Mais dans le laps de temps plus ou moins long qui nous sépare du grand soir, plusieurs chantiers sont susceptibles de contribuer à la reconstruction du travail. Il est d'abord urgent de replacer la question du droit au travail au coeur de notre réflexion. Car l'absence de travail, si massive depuis si longtemps, est source de trop grands maux. Le partage de ce bien premier qu'est le travail - notamment grâce à une nouvelle phase de réduction et de redistribution du temps de travail - ainsi que l'octroi de moyens conséquents à la création d'emplois devraient en être la conséquence directe.

Remettre des règles dans le travail, ne plus considérer que quelques heures de travail constituent un véritable emploi, entourer de garanties le recours aux différentes formes de contrat et leur rupture, payer le travail à sa juste valeur est indispensable : le mot d'ordre du travail décent lancé par l'Organisation internationale du travail devrait devenir réalité en Europe, grâce à la mise en oeuvre de normes sociales communes.
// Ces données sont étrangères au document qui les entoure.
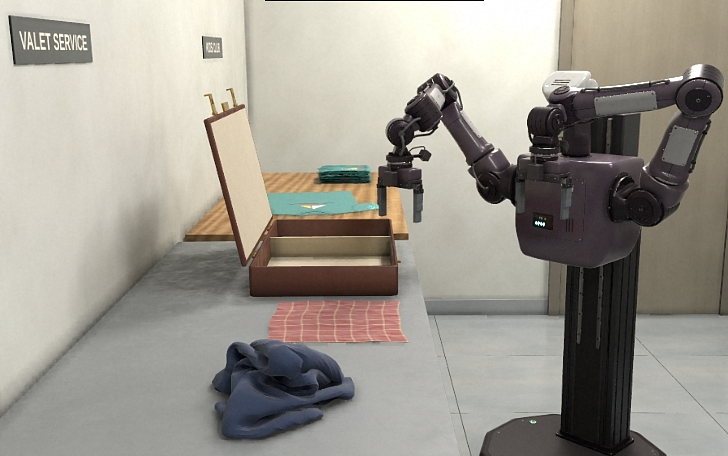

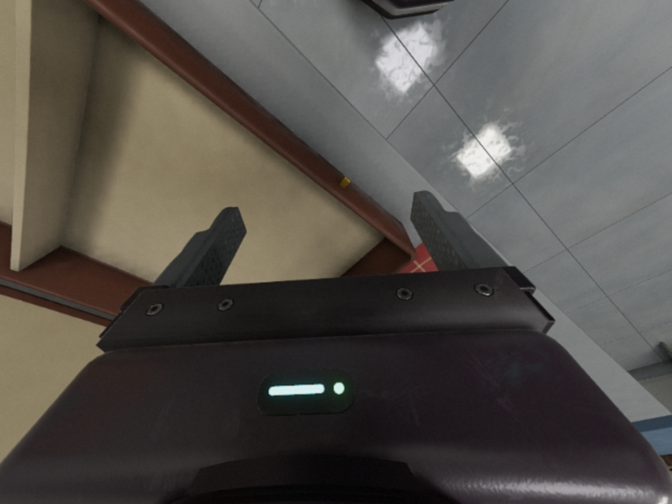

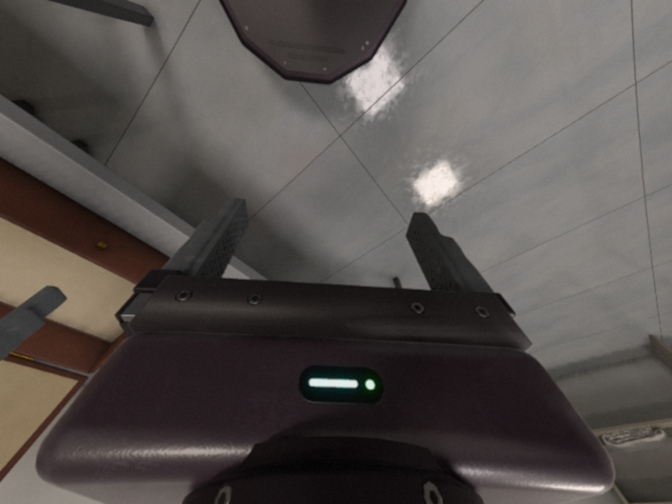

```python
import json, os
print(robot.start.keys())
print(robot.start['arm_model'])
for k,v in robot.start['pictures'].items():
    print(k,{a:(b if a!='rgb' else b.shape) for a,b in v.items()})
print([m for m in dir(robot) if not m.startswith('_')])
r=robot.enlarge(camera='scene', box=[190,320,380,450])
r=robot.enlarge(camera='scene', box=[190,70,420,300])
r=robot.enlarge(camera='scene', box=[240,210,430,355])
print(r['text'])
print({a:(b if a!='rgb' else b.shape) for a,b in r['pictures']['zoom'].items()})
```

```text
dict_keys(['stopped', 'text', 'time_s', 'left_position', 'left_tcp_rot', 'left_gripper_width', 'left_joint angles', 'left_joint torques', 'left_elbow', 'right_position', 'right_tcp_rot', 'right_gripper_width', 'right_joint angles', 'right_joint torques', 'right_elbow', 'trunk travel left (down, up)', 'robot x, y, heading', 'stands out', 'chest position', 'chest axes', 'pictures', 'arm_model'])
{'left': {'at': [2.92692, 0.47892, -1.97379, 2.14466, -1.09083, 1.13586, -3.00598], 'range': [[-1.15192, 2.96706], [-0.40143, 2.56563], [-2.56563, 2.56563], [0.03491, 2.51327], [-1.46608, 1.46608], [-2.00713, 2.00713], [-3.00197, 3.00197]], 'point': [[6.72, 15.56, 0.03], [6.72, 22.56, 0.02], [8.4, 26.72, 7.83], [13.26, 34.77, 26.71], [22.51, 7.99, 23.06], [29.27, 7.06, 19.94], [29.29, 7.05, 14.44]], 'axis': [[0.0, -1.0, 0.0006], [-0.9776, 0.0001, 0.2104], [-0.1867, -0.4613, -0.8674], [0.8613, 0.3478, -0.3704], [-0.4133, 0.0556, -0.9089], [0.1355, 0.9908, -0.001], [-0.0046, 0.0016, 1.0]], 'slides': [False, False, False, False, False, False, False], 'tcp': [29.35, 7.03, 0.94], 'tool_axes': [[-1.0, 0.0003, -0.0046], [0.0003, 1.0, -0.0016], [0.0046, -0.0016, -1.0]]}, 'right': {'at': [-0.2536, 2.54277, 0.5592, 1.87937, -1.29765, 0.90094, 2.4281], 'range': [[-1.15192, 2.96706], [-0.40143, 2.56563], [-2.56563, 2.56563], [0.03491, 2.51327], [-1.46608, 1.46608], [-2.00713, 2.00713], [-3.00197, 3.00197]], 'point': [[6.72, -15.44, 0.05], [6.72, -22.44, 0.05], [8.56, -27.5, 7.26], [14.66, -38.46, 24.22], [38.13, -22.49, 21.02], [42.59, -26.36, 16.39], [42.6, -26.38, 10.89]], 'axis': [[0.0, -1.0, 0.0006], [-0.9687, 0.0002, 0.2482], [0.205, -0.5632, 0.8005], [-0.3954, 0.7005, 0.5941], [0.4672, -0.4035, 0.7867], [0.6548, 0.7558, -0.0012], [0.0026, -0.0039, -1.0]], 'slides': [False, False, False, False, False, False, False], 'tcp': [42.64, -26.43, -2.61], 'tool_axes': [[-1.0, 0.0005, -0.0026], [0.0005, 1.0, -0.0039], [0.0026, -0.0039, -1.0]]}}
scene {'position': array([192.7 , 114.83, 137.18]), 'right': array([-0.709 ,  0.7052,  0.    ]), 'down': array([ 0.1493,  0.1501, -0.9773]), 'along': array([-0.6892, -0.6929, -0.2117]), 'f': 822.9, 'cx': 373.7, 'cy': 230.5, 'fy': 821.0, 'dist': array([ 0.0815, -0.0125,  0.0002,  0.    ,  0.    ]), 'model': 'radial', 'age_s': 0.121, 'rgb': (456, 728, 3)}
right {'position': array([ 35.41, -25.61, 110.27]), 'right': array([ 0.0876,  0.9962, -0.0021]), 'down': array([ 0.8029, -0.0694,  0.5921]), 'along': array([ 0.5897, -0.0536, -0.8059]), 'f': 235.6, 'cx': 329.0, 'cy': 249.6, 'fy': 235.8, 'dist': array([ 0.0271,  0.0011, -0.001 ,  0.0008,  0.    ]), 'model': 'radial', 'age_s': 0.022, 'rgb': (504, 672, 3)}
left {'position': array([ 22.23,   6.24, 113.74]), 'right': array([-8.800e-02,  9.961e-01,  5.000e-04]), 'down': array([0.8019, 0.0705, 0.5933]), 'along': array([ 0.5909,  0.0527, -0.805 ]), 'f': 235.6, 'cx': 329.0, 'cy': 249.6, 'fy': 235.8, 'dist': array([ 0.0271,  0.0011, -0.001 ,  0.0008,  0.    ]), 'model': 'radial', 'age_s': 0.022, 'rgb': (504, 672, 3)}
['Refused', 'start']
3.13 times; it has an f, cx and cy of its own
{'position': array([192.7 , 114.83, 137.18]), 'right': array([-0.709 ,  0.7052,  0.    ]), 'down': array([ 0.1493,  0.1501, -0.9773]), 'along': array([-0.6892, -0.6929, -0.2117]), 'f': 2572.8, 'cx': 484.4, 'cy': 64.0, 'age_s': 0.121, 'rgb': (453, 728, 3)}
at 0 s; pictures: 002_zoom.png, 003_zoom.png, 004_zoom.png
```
L'idée que l'entreprise doit devenir un espace de citoyenneté et qu'il serait légitime que les salariés participent pleinement à l'ensemble des décisions, développée récemment par Isabelle Ferreras, Armand Hatchuel et Blanche Ségrestin, ouvre des perspectives très innovantes.

Enfin, redonner au travail la première place suppose de substituer aux indicateurs de performance exclusivement quantitatifs et monétaires qui guident nos comportements (comme le PIB et le taux de rentabilité), des indicateurs capables de nous donner des informations plus sérieuses sur ce qui compte vraiment pour l'inscription de nos sociétés dans la durée : notre cohésion sociale et l'évolution de notre patrimoine naturel.
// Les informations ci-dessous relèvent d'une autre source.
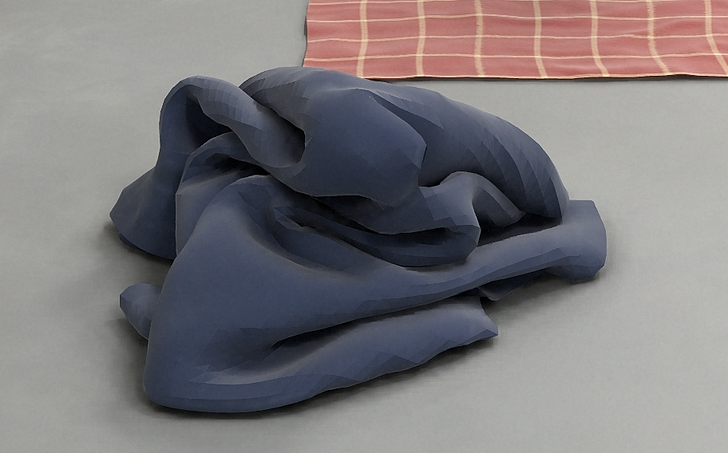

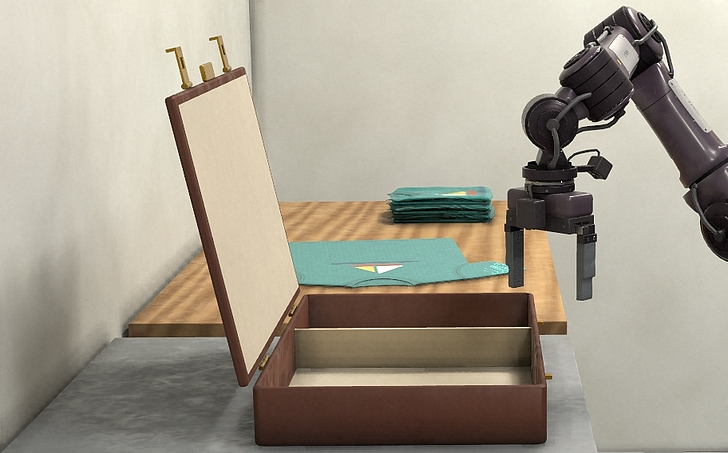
Adopter ces nouveaux indicateurs et un nouveau mode de développement plus attentif à l'évolution de nos vraies richesses constitue d'ailleurs sans aucun doute, grâce à la remise en cause de l'impératif d'augmentation permanente des gains de productivité, la principale manière de changer radicalement le travail.

 


Des attentes très fortes et souvent déçues

LES ENQUÊTES françaises et européennes dont nous disposons mettent en évidence que non seulement les Français plébiscitent le travail mais aussi qu'ils y sont les plus attachés : en 1999 comme en 2008, près de 70 % d'entre eux déclaraient que le travail était pour eux " très important " contre 40 % à 50 % des Britanniques ou des Danois. Cette " singularité française " s'explique sans doute par la convergence d'un taux de chômage resté très élevé depuis plus de vingt ans et d'attentes très fortes en matière d'intérêt du travail et d'ambiance de travail.
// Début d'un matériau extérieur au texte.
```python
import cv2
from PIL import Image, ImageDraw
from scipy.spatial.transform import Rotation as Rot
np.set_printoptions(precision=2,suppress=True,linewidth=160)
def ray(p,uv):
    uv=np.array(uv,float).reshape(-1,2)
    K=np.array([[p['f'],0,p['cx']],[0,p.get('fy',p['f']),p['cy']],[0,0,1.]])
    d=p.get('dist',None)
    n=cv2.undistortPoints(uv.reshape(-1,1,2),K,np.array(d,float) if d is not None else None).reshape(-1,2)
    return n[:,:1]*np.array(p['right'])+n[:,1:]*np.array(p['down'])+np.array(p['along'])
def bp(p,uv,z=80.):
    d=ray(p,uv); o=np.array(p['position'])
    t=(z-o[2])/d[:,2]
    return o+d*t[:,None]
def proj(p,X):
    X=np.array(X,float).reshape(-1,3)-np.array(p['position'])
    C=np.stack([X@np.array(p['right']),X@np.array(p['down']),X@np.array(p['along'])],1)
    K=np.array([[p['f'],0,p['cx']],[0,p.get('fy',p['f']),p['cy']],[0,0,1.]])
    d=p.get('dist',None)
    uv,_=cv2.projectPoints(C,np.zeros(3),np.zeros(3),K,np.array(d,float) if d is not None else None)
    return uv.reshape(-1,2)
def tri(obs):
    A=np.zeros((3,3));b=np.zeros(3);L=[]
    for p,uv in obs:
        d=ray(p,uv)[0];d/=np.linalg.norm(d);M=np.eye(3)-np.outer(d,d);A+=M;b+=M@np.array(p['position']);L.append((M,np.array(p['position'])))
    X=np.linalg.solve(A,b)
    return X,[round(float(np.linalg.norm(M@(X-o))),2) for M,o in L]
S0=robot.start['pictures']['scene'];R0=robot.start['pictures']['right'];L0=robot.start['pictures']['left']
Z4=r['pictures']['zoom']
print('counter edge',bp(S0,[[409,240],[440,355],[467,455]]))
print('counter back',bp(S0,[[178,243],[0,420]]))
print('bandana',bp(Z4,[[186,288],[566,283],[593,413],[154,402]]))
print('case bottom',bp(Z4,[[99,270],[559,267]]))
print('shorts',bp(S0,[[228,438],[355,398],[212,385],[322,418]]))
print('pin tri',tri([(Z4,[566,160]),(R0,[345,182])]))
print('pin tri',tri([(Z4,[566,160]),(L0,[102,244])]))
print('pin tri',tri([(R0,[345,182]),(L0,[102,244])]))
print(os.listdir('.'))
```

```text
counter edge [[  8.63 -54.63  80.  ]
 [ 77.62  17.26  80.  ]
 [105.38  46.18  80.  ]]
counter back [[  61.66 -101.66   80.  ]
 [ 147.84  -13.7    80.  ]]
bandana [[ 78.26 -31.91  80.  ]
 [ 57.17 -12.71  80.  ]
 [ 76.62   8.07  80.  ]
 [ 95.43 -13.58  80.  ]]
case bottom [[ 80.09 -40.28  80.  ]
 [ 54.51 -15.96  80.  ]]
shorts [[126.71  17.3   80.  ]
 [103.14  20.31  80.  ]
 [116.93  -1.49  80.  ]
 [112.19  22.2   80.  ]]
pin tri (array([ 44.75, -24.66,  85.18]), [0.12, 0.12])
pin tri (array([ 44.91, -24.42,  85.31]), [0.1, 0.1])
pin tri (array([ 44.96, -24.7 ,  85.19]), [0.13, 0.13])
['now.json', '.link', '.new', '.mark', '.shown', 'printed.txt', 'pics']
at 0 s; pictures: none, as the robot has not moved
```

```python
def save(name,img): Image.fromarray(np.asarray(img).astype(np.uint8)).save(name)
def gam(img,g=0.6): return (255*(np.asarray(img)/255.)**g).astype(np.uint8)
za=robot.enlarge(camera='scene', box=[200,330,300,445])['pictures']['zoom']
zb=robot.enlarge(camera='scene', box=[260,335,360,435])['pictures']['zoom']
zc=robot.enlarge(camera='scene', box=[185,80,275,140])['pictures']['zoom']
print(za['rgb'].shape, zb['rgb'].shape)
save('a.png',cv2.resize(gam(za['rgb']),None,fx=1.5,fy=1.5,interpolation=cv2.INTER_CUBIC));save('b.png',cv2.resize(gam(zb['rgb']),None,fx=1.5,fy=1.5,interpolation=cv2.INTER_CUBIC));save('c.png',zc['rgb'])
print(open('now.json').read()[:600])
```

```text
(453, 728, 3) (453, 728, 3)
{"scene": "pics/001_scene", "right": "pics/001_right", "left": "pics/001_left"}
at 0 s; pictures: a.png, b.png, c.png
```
Ces dimensions dites " expressives " du travail sont mises en avant par les Français, plus que les dimensions " instrumentales " (le travail comme gagne-pain) : moins de 30 % des Français indiquent ainsi que " le travail est juste un moyen de gagner sa vie " alors que 68 % déclarent que l'intérêt intrinsèque du travail est très important. Plus de la moitié des Français sont " tout à fait d'accord " avec l'idée que le travail est nécessaire pour développer ses capacités contre à peine 20 % en Grande-Bretagne, en Suède et en Finlande.

Par ailleurs, contrairement aux discours qui décrivent cette catégorie de la population comme matérialiste, nomade et rétive au travail, les jeunes sont les plus attentifs à ces dimensions : ils attendent du travail, plus encore que les autres tranches d'âge, la possibilité de s'exprimer et de s'épanouir, mais aussi de continuer à apprendre, de progresser et d'être utiles à la société. Plus encore que les autres catégories d'âge, ils mettent en tête de leur palmarès l'ambiance de travail.

Mais, en France, ces attentes particulièrement fortes sont aussi très déçues : les Français sont les Européens les moins satisfaits au travail. Ils sont les plus nombreux à se déclarer stressés, confrontés à de mauvaises perspectives de promotion, mal payés. Ils sont moins autonomes que beaucoup d'autres Européens et travaillent dans des entreprises où les relations entre employeurs et salariés sont jugées moins bonnes qu'ailleurs.

Ce sont eux aussi qui déclarent le plus fréquemment que leur emploi les empêche de consacrer le temps qu'ils voudraient à leur famille et à leur couple, ce qui peut sans doute s'expliquer par la présence dans la population active d'un grand nombre de femmes avec enfants, plus sensibles aux difficultés de conciliation entre vie professionnelle et vie familiale.